As Potential Liver-Brain Axis Targets for Alzheimer’s Disease and Aging, with Strong Sensitivity to Sex, Isolation, and Obesity, Hepatic Oxi-Inflammation and Neophobia Research on Alzheimer’s disease (AD) has traditionally focused on the changes that take place in the brain and the intra- and extracellular neuropathological hallmarks that go along with them.
However, the oxi-inflammation hypothesis of aging may also play a role in neuroimmunoendocrine dysregulation and the pathophysiology of the disease. Due to its role in regulating metabolism and supporting the immune system, the liver emerges as a target organ in this hypothesis. Hepatocellular oxidative stress (decreased glutathione peroxidase and increased glutathione reductase enzymatic activities) and inflammation (increased IL-6 and TNF) are characterized as hallmarks of hepatic dysfunction in 16-month-old male and female 3xTg-AD mice at advanced stages of the disease in comparison to age- and sex-matched non-transgenic (NTg) counterparts in the current study.

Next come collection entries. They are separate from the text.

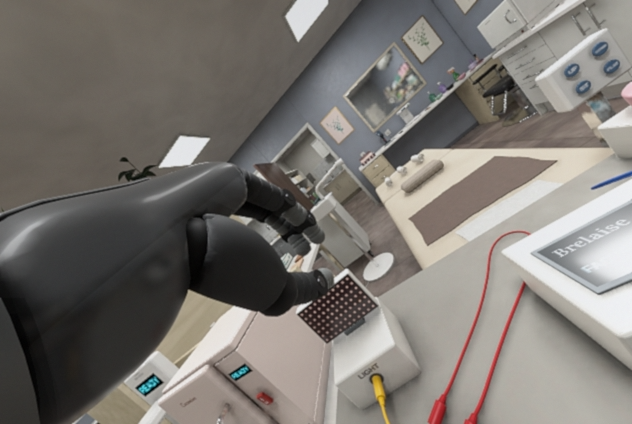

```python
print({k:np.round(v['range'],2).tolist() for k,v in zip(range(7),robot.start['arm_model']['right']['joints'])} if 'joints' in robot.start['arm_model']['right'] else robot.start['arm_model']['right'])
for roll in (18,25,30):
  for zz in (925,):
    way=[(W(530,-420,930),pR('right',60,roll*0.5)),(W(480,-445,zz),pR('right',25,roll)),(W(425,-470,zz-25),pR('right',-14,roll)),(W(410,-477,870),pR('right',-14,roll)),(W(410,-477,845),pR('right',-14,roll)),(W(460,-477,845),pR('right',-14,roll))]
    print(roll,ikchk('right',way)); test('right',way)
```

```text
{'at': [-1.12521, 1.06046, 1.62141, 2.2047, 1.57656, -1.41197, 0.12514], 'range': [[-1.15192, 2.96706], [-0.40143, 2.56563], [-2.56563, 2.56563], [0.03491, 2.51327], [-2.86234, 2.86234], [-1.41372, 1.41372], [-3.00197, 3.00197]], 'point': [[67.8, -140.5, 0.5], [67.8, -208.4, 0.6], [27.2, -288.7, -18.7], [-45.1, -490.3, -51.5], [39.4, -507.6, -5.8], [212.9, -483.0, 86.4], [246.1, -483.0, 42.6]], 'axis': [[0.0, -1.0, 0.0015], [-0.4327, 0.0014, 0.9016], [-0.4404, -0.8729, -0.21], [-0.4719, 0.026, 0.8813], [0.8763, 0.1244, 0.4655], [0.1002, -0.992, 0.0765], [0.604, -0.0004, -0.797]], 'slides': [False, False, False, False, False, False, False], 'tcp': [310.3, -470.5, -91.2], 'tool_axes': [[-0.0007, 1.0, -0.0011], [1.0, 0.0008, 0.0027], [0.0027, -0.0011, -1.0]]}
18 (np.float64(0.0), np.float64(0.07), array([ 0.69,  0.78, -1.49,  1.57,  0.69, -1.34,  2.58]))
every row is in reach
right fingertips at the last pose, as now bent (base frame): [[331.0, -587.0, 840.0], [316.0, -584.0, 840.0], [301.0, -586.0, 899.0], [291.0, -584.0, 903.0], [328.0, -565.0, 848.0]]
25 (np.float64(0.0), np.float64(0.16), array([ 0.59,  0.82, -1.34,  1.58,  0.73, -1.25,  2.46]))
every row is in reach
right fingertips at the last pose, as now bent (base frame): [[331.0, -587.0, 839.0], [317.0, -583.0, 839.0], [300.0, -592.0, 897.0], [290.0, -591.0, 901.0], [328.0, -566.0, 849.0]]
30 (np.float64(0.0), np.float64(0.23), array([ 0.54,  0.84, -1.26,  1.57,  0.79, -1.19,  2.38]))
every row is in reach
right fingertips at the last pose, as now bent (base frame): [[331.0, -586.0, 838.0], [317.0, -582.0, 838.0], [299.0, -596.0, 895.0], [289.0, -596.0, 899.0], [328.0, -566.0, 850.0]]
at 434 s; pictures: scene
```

In addition, behavioral (increased neophobia) and HPA axis correlations that were enhanced under forced isolation revealed alterations in the liver–brain axis.
Sex (male) and natural or forced isolation were all associated with worse hepatomegaly, oxidative stress, and inflammation progression in all cases. Additionally, older male NTg mice with obesity had a higher steatosis grade.
More research is being done to see if these changes could be linked to a worse prognosis for the disease and to identify integrative system targets for AD research.